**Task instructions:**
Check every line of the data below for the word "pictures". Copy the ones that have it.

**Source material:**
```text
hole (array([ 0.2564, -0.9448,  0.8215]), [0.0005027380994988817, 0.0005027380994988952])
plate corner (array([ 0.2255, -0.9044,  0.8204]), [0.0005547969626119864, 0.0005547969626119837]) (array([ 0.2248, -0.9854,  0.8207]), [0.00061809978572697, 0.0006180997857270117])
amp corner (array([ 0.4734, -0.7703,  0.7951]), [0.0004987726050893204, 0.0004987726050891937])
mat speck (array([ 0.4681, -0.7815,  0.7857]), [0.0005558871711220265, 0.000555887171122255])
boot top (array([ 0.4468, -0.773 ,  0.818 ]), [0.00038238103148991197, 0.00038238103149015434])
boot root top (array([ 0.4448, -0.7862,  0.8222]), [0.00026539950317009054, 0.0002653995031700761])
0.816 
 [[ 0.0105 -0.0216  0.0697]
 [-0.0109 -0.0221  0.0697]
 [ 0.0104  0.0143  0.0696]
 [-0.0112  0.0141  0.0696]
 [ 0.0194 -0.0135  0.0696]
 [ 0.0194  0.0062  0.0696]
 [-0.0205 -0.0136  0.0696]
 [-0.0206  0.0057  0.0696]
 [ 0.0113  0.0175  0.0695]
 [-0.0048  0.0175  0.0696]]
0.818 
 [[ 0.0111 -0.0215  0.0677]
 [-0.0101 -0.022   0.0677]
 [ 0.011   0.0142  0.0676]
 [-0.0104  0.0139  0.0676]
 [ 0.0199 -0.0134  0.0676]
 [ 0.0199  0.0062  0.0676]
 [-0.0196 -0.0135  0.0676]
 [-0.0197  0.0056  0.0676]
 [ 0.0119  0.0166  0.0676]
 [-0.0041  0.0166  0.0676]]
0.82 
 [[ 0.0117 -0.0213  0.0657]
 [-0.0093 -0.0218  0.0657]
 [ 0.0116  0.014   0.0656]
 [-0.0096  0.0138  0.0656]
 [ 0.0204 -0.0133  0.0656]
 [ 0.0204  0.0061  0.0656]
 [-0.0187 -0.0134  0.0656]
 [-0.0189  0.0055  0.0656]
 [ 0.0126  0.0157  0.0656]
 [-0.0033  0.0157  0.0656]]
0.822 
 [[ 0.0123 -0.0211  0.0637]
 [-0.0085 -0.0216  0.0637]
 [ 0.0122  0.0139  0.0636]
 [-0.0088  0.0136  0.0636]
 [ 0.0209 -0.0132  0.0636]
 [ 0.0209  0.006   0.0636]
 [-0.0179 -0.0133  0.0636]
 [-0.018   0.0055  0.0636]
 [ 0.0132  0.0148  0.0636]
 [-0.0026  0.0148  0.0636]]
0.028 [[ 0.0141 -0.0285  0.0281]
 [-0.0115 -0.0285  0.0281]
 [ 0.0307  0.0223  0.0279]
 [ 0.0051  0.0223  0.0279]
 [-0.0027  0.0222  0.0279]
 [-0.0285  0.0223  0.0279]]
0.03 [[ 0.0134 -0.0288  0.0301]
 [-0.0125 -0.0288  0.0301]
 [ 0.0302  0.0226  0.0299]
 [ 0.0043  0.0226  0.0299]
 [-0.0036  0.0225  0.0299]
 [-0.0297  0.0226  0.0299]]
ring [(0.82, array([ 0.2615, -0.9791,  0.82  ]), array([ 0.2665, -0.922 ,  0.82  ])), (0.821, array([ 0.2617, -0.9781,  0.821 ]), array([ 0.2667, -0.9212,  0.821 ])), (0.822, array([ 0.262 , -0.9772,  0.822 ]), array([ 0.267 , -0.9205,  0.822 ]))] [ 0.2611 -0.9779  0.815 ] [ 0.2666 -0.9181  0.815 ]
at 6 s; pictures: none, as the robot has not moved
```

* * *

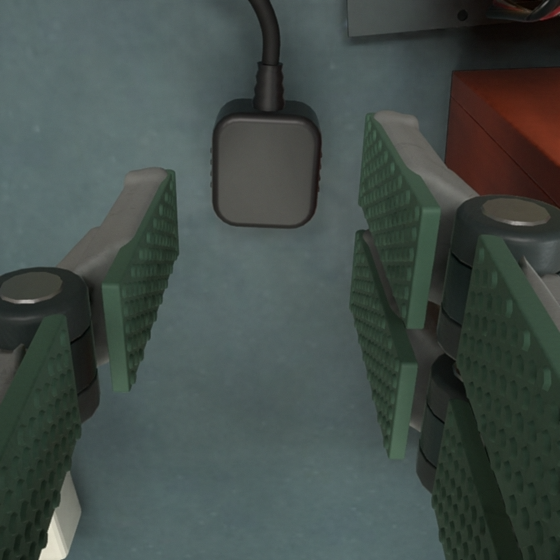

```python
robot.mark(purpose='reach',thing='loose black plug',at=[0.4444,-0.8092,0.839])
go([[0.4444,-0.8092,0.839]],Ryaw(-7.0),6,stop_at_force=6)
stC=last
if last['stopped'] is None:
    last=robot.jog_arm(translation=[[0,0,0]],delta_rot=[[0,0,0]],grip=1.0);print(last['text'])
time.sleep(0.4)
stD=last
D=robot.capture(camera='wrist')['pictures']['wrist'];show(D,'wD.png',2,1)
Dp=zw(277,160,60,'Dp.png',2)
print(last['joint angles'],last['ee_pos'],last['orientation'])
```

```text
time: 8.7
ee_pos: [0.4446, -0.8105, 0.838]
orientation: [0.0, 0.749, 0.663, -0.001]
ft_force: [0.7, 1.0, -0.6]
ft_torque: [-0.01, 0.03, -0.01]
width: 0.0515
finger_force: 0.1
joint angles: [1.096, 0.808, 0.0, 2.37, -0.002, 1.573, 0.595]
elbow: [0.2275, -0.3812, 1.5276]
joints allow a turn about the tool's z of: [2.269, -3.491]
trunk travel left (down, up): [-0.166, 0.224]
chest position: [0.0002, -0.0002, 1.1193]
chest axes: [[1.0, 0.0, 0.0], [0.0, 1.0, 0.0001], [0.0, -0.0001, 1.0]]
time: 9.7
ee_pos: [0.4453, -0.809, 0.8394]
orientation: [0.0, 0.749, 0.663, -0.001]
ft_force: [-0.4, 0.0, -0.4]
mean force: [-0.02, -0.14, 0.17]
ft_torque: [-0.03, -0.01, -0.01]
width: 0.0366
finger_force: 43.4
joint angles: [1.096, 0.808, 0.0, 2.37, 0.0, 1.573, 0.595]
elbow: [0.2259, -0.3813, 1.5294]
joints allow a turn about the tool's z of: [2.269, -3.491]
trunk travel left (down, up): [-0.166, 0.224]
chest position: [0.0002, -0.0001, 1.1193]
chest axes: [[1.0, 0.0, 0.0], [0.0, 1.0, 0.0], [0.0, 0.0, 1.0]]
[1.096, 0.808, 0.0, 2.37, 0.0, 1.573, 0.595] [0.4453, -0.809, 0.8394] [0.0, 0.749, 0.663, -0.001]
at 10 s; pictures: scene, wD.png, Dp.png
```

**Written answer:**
at 6 s; pictures: none, as the robot has not moved
D=robot.capture(camera='wrist')['pictures']['wrist'];show(D,'wD.png',2,1)
at 10 s; pictures: scene, wD.png, Dp.png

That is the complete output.